I was surprised these guys were worried about it. They all use wired earbuds, which says enough for me.

Shouldn't smartphones, if they do cause cancer, cause a much larger spike in the hands or pocket area?

I sure have my phone adjacent to those parts of my body a whole lot more than my head.

It’s not typically adjacent to those body parts while emitting a steady stream of radio waves. Even if it remains away from your head and near those other body parys during a call, there’s no a tube (that may channel the radiation) from the phone leading internally like the ear canal.
Mobile phones create much more radiation while on a call just as people tend to be holding the phone to their head while on a call.
It's not that other risks exist. It's that doubling a tiny risk still leaves a tiny risk.

I don't need a brain surgeon to tell me they're seeing lots of people with brain tumour. I need a public health statistician telling what my risk is with and without a cellphone.

Why airpods? I thought bluetooth emits much less radiation than a phone does.
You are totally not right. 2000 new cases in a country of 53 million people is huge. Remember that brain cancer is nearly always fatal. Suppose it happens in the average age and the life expectancy is 80, so it cuts life expectancy by 40 years. If 2000 people per year contract it, it means 160K people overall, cutting their life expectancy by 40 years, meaning 6.4M person-years of lifetime cut. Or 1.5 months per person.

1.5 months of life is huge, this is only ~1 order of magnitude more than the smoking takes nationwide, and only a few times more than the drinking does. Probably more than any illegal drug does, taken separately.

So if this study is true, it will definitely put mobile phones among top 10 preventable causes of death.

The population also increased by 13%. If nothing changed one would expect 1400 so its an excess mortality of 1600 that isn't borne out by the rest of the world. Something is presumably at fault but its unlikely to be cell phones and since we don't know what it is you aren't likely to be able to avoid it.
Becoming overweight is a slow problem, something that happens over the course of years. The solution is also slow: changing food behavior and keeping that up for a long period of time while resisting all kinds of temptations and pressure from a body that has gotten accustomed to a certain way of being and resists change.

Humans (or at least this human) are not good at dealing with slow problems. We like to fixate on immediate, discrete threats.

Also there's a global industry that profit s from people being addicted to cheaply produced unhealthy food.

> cases of GBM in England have increased from around 1,250 a year in 1995 to just under 3,000.

Not only the population of UK has increased in this time, it has also gotten older on average. Moreover is 0.002% of population getting GBM per year even significant enough to blame mobile phones (that is used by everyone)?

Are there any statistics available which can link GBM to age?
It doesn't have to be linked to age, just a yearly probability summed over more years.

Then you can start adding in the things that make people live longer, like less heart disease per year of life, etc., and you get the same effect they are charting.

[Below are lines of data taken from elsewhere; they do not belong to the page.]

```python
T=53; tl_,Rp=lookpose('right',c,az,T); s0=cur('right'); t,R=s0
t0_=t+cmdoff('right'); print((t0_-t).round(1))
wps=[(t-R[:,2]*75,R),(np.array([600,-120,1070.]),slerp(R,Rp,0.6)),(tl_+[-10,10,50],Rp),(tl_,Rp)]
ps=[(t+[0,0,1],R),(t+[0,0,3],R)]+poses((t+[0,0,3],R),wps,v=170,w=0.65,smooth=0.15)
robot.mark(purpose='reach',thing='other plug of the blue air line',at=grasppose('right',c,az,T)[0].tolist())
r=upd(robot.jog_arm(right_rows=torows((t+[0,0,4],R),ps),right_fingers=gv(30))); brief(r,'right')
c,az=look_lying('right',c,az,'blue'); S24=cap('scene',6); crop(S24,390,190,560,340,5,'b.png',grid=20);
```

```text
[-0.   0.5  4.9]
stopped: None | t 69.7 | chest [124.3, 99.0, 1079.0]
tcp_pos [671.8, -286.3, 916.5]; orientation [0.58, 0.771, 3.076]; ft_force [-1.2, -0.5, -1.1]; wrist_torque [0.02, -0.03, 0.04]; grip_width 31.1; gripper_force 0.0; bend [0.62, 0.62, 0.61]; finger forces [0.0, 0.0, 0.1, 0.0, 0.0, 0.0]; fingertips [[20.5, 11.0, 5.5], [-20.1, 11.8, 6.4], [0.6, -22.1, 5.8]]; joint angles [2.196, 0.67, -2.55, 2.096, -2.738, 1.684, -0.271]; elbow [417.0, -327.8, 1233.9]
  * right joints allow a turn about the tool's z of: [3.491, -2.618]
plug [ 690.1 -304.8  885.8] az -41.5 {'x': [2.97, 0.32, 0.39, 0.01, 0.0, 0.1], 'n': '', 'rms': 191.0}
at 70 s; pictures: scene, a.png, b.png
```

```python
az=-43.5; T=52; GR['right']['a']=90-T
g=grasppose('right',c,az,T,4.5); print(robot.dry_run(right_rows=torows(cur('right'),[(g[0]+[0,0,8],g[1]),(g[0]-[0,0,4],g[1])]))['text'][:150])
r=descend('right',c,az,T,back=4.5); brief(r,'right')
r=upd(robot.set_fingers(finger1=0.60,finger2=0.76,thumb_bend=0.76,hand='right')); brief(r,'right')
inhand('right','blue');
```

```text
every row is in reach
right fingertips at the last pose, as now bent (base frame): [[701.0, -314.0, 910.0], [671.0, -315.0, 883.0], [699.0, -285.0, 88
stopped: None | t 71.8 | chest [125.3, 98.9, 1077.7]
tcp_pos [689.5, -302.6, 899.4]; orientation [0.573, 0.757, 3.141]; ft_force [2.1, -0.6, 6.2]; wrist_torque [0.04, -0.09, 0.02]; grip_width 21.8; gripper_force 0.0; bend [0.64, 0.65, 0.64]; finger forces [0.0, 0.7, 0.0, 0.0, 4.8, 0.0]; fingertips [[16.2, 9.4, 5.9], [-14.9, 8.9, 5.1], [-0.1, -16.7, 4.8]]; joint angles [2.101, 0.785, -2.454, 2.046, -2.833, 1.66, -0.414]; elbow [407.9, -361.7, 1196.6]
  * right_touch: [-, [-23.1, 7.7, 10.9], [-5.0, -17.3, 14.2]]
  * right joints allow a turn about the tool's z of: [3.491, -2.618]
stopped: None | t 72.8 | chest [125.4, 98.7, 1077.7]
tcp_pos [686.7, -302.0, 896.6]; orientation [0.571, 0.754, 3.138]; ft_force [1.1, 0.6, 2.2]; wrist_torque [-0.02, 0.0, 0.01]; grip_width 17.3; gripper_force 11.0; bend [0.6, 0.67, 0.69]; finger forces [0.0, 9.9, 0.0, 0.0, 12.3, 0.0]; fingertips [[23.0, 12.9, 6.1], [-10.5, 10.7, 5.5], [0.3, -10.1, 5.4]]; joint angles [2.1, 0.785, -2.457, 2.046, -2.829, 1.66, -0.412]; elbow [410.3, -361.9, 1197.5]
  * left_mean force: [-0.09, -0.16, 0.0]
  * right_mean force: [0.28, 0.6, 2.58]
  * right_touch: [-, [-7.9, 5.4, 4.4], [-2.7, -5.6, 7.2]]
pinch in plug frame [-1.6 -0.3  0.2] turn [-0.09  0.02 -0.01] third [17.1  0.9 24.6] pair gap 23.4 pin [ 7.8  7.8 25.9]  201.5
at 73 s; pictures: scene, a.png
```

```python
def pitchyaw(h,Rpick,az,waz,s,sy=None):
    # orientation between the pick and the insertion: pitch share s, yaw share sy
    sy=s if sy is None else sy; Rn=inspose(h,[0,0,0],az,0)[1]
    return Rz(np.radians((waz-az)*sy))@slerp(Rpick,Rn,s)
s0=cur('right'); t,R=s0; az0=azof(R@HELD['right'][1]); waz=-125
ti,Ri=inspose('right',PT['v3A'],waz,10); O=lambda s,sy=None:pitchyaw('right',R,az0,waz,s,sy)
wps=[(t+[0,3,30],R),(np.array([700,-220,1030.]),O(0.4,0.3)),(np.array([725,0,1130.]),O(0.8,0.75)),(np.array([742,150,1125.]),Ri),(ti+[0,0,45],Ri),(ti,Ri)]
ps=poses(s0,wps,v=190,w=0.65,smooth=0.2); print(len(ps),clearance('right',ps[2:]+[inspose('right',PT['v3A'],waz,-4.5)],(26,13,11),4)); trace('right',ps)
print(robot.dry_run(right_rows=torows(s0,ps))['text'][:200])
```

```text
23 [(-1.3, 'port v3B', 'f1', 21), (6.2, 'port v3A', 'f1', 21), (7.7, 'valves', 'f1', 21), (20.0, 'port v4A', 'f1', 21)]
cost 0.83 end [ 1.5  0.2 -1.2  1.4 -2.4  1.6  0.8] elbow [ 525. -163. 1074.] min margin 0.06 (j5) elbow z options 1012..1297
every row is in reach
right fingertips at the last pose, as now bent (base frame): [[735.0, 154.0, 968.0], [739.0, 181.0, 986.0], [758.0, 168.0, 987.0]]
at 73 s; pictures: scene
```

If the effect isn't related to age, then what you're describing is captured by population.
Any cancer is related to age in the sense that the older a person is, the more opportunity they've had to encounter it. I suppose the best way to look at it is see how many cumulative years a population represents: if a population is getting older on average, then the cumulative years have risen, therefore there's been more opportunity to encounter this disease.
And brain cancer detection probably got better as well.
GBMs kill ~78% of patients within 2 years. Earlier detection wouldn't change the statistics much.
Earlier detection means you find the GBM before the person dies some other way that doesn’t require autopsy.
Maybe, but has earlier detection really impacted GBM much? It's not like breast or testicular cancer - we can't encourage the population to "examine your brain for lumps". Even today someone could have no obvious symptoms of GBM one day, then have a seizure while driving and die in a car crash the next day.

Though I guess if car crashes were a common cause of death that doesn't require autopsy, you'd see some difference in GBM rates between car heavy places like the US, vs places with better public transit like EU.

Agreed. Also not accounted for is the UK's huge immigration surge (more than doubling the foreign-born UK populace of the mid-90s). [1]

Different ancestries carry with them different genetic predispositions. It might be that the GBM rise is due to phenotypes not phones.

[1] http://www.migrationobservatory.ox.ac.uk/resources/briefings...

My little brother died of a GBM about 3 years ago. The research I did at the time indicated that there are essentially no known predictors of GBMs; there appears to be a very slight correlation with being white, male, and ~30-50, all which matched for him.
I'm really sorry to hear about your brother. Thanks for sharing what you learned though!
> Not only the population of UK has increased in this time, it has also gotten older on average.

Every study that measures disease or death rates takes this into account. They use standard populations (standard millions) to create age-adjusted statistics. In this case it was European Standard Population (ESP–2013) they used.

The article reports increase in all age groups. The article is not making any link between brain cancer and mobile phones. There is just little speculation to crate headlines.

The study will (probably) have corrected for this, but the Daily Telegraph is quoting raw numbers.
"According to Cancer Research UK, it is “unlikely” that mobile phones increase the risk of brain tumours however “we do not know enough to completely rule out a risk”.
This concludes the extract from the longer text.